Someone asks you the identity of a friend with whom you have recently spent time. Despite yourself, you cannot come up with her name. A quick mental review of the women you know best produces no results.
You feel frustrated at being unable to remember a person you know well. Why, you wonder, must I struggle with a label for such a familiar face? What is happening to me that I have failed to recall someone so close?
Shrugging it off, you pronounce it to be a “senior moment.” You have long since concluded that it is one of aging’s most typical experiences. Society has invented this term, and you hear it used often.
For the last few years, I have been carrying on a vigorous one-man campaign against the expression. I believe it to be in the best interests of my age peers to stop speaking of memory lapses this way.
Though it may seem harmless, even playful, to label our temporary inability to recall words as senior moments, it actually does harm to us in the long run. This conviction of mine has been strengthened of late by two women psychologists who have reported on their research.
These scholars, Laurie O’Brien and Mary Lee Hummert, took three groups of middle-aged men and women and gave them a memory test. The people had two minutes to study a list of 30 words. Then they were asked to write down as many as they could recall.
The first group was told they would be compared with people over age 70. Participants in the second group were told they would compete with people in their 20’s. Finally, members of the third group were not to be tested against any others.
You might expect the second group to have been intimidated by being compared to young people. After all, those in their 20’s reputedly have sharp memories with few deficiencies. It seemed, for all the world, an uneven contest.
But, to my surprise and apparently that of the researchers, the test takers who did worst were those pitted against people over 70. These middle-agers could remember only 12 words or so, whereas those compared with the twenty-somethings scored more than 14 words. They did just as well as the test takers who were not compared with any other group.
Erin Linn, a friend and neighbor who is an active scholar in psychology, says of this type of research: “I think it’s very important. It adds to our knowledge about the importance of stereotypes.”

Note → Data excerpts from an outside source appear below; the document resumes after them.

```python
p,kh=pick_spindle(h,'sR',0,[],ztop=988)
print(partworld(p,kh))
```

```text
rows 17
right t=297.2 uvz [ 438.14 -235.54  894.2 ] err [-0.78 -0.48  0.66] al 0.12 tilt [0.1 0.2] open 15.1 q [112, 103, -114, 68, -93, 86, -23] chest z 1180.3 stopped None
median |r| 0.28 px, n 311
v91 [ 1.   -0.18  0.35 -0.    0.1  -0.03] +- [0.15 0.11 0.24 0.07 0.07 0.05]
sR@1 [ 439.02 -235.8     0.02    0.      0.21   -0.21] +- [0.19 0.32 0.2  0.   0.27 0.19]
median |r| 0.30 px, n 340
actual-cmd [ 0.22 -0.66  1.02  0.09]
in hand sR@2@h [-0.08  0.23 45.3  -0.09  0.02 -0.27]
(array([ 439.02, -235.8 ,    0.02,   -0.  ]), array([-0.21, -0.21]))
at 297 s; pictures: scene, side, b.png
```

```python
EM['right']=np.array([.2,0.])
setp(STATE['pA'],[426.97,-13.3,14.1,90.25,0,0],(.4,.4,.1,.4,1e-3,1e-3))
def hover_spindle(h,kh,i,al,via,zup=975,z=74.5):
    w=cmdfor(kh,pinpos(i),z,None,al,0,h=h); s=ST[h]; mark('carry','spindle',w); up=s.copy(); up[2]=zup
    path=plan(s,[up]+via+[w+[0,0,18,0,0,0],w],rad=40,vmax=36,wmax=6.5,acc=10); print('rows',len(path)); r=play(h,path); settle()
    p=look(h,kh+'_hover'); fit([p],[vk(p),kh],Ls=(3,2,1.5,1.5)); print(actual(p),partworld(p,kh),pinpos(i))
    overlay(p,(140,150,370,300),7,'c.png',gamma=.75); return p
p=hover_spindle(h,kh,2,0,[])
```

Dr. Linn has hit on the central meaning of the experiment discussed here. Those who fared worst in the memory test were those who shared stereotypes of the later years. They have bought into the widespread idea that people 70 and above have memories like sieves.
Just being associated with the oldest generations was enough to make middle- agers falter in recalling the words in the test. The researchers also reported, from other sources, that these same people, some of them still in their 40s, felt anxious about growing old.
This stereotype finds dramatic expression in the words senior moment. It implies that my age peers have a stranglehold on forgetting and ignores the fact that people of all ages have lapses in memory.
The goal of my campaign is not to drop the phrase “senior moment” from the American vocabulary. Rather, I want to retain the words but change their meaning.
These words ought to let everyone know how later life can prove to be a season rich in thought and affect. It can be, and often is, a time for harvesting the beauty and meaning that mark the life of virtually everyone who has lived for decades. Fascination is the appropriate response to much that we have experienced.
My friend Frederick Buechner has written: “Every person we have ever known, every place we have ever seen, everything that has ever happened to us – it all lives and breathes deep within us somewhere whether we like it or not, and sometimes it doesn’t take much to bring it back to the surface in bits and pieces.”
So much of growing older is psychic and dramatic in ways that others cannot see. The senior moments in which I recall the richness of my world and my life are what make later life so precious. These moments live on with us and enrich our spirit, turning growing older into an inner adventure.
That’s why it makes sense to empty out the expression “senior moment” and fill it with new material. Why should we willingly downgrade old age, a time in our lives that deserves respect for its power to renew our appreciation of human existence?
Senior moments, yes, but only if they suggest the virtues of later life, not its deficiencies.